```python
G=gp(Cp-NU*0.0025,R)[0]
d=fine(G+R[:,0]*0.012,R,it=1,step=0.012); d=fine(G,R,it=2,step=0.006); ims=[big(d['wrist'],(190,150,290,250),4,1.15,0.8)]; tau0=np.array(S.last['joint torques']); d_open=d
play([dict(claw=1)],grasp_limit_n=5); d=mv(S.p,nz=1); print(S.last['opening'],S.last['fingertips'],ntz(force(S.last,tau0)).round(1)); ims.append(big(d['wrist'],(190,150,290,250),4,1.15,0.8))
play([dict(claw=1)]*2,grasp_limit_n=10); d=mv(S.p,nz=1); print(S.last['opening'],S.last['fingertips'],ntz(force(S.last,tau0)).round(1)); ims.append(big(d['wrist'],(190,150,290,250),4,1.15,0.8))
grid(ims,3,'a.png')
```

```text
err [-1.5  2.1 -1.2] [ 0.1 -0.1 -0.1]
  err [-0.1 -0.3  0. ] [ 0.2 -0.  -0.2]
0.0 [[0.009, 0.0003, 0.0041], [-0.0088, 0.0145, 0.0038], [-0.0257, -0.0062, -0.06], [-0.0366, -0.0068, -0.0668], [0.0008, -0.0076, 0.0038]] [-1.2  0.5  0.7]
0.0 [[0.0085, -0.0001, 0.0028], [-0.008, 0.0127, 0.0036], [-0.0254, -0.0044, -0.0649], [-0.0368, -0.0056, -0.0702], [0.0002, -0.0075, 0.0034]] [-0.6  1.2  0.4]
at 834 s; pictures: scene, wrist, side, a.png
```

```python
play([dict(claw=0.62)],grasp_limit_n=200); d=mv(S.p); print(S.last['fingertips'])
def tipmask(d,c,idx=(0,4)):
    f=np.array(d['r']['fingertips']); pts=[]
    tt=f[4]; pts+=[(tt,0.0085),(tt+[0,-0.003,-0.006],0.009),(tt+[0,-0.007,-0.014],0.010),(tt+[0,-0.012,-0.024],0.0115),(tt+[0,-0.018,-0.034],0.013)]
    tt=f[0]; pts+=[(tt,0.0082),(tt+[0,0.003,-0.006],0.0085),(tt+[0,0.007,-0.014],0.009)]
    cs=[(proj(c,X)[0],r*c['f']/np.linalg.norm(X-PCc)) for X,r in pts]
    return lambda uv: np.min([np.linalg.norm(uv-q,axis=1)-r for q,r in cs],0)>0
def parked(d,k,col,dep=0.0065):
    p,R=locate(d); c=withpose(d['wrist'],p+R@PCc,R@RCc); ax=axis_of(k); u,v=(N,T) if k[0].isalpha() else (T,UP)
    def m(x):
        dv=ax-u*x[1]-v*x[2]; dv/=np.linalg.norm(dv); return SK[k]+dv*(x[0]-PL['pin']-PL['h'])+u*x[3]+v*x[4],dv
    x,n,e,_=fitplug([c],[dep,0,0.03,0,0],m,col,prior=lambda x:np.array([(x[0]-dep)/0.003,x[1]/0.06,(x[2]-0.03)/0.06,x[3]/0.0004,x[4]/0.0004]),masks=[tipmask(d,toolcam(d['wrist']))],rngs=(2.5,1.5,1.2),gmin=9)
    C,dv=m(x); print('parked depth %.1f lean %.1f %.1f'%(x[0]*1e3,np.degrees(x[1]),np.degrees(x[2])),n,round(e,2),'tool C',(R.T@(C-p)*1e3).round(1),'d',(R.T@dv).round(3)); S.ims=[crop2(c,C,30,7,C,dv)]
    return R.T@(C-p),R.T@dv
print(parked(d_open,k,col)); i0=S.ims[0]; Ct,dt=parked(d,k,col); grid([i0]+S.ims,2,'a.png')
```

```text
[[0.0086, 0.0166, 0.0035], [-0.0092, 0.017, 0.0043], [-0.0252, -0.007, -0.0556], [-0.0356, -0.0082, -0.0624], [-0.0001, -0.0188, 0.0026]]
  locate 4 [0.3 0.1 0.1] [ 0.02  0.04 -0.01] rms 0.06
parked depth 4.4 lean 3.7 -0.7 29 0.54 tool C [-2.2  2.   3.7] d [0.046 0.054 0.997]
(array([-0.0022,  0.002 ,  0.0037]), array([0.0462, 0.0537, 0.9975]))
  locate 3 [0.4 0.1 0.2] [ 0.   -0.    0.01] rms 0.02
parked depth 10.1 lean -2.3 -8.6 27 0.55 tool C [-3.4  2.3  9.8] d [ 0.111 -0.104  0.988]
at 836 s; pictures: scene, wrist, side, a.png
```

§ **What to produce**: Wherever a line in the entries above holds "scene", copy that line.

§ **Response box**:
at 834 s; pictures: scene, wrist, side, a.png
at 836 s; pictures: scene, wrist, side, a.png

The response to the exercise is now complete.